En materia de economía y negocios, existen dos equipos: los que "conocen lo que hay que hacer" -la mayoría- y los que "hacen". El primer equipo es el formado por el mainstream del management las principales Escuelas de Negocios en Argentina el cual transmite conocimientos puramente teóricos o usando el "método del caso". Quienes allí se educan son personas con ánimo de aprender, que "entienden", pero que luego, en su mayoría, no logran trasladar ese conocimiento a la práctica. Acceden a un conocimiento alejado de la realidad, de los obstáculos y desafíos que esta presenta.

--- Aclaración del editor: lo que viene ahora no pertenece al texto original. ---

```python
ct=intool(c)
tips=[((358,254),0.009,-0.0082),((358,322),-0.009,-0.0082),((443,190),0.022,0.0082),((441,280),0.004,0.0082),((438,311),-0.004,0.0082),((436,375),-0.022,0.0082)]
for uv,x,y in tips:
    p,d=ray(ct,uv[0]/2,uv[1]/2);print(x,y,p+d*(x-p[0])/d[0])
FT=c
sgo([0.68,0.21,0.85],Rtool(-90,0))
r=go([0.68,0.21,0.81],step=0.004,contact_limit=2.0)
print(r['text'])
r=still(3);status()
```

Entender no es lo mismo que asimilar, y asimilar es el paso previo a implementar. Pero implementar es otro deporte. Es poder aplicar la teoría no a cualquier caso, sino al propio. Son contados con los dedos de una mano esos emprendedores que lo resuelven todo con una innata naturalidad: caminando la cancha, aparentando estar distraídos mientras definen sus próximas dos o tres maniobras, cuando el resto nada más mira la pelota.
Al resto no le queda otra alternativa que entrenar duro. No sólo entender y asimilar, sino poner en práctica el conocimiento adquirido, la información obtenida, las palancas construidas y por construir. Todos los actores del sector, en especial las Escuelas de Negocios, deben acompañar ese proceso, para una eficiente transmisión de conocimiento, que sea concreto y útil.
Las pymes en Argentina están frente a una encrucijada: poner en práctica el conocimiento adquirido o caer en la parálisis teórica y, por ende, en la inacción. El camino elegido determina de qué lado quedará cada empresa: si del lado de la perdurabilidad o de la mortalidad empresarial.